Hevâzin kabilesinin Sa’d bin Bekir koluna mensuptur. Ümmü Kebşe künyesiyle ve Halime-i Sa'diyye ismiyle tanınmıştır. Mekkeli aileler yeni doğan çocuklarını, çölün sağlıklı havasında büyümeleri ve fasih Arapçayı öğrenmeleri için bedevî kabilelerinden bir süt anneye verilirdi.

Süt anneliği kendileri için gelir kaynağı olan bedevî kadınları da zengin ailelerin çocuklarını tercih ederlerdi. Halîme, bir kıtlık yılında kabilesinden bazı kadınlarla birlikte Mekke'ye gittiğinde zengin bir aile çocuğu bulamadı; yetim olması sebebiyle Hz. Muhammed'i (sav.) almakta tereddüt gösterdiyse de, boş dönmemek için ona süt anneliği yapmayı kabul etti.

Halime iki yıl sonra çocuğu sütten kesti ve ailesine teslim etmek istedi. Fakat annesi Âmine, muhtemelen çöl havasının çocuğuna yaradığını görünce, başka bir rivayete göre ise o esnada Mekke’de veba salgını bulunduğundan çocuğun bir süre daha süt annesinin yanında kalmasını uygun gördü. Hz. Muhammed (a.s.m.) beş yaşına gelince Halime onu annesine teslim etti.

Kaynaklar bu dönemde, başta şakk-ı sadr (melekler tarafından göğsünün yarılması) ve Halîme ile ailesinin Hz.

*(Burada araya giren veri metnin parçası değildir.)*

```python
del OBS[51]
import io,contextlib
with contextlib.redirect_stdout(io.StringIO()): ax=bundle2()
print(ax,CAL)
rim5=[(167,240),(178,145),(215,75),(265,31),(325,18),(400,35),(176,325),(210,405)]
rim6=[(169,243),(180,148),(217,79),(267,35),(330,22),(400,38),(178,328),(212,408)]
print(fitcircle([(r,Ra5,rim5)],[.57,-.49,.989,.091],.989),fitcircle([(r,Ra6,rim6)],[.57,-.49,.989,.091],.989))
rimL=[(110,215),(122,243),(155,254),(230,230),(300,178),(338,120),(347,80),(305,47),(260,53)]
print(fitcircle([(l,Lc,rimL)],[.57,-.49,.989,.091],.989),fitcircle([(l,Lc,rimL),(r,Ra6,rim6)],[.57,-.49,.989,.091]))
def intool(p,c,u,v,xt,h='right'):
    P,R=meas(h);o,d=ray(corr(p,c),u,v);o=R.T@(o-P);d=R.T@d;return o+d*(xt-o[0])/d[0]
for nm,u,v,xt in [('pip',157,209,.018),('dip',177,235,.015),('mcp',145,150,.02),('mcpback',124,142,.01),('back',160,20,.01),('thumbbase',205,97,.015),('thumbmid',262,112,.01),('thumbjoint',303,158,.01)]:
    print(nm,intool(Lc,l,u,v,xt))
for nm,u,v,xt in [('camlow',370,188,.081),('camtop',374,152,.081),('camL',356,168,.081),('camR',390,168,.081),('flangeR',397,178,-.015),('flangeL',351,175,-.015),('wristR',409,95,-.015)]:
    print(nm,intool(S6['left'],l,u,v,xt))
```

Muhammed’i (a.s.m.) aldıktan sonra bolluğa kavuşması olmak üzere bazı fevkalâde olayların meydana geldiğini ve bunların bir kısmına süt anne ve süt babanın şehit olduğunu kaydeder.

Hz. Halime’nin Müslüman olduğu konusunda hemen hemen bütün kaynaklar ittifak eder. Vefat tarihi kesin olarak bilinmemektedir. Mekke’nin fethinden önce, yahut Hz. Peygamberin (sav) Refik-i A’lâya yükselişinden sonra vefat ettiği ileri sürülmektedir. Mezarı Medine'de Cennet Ül-Baki mezarlığındadır.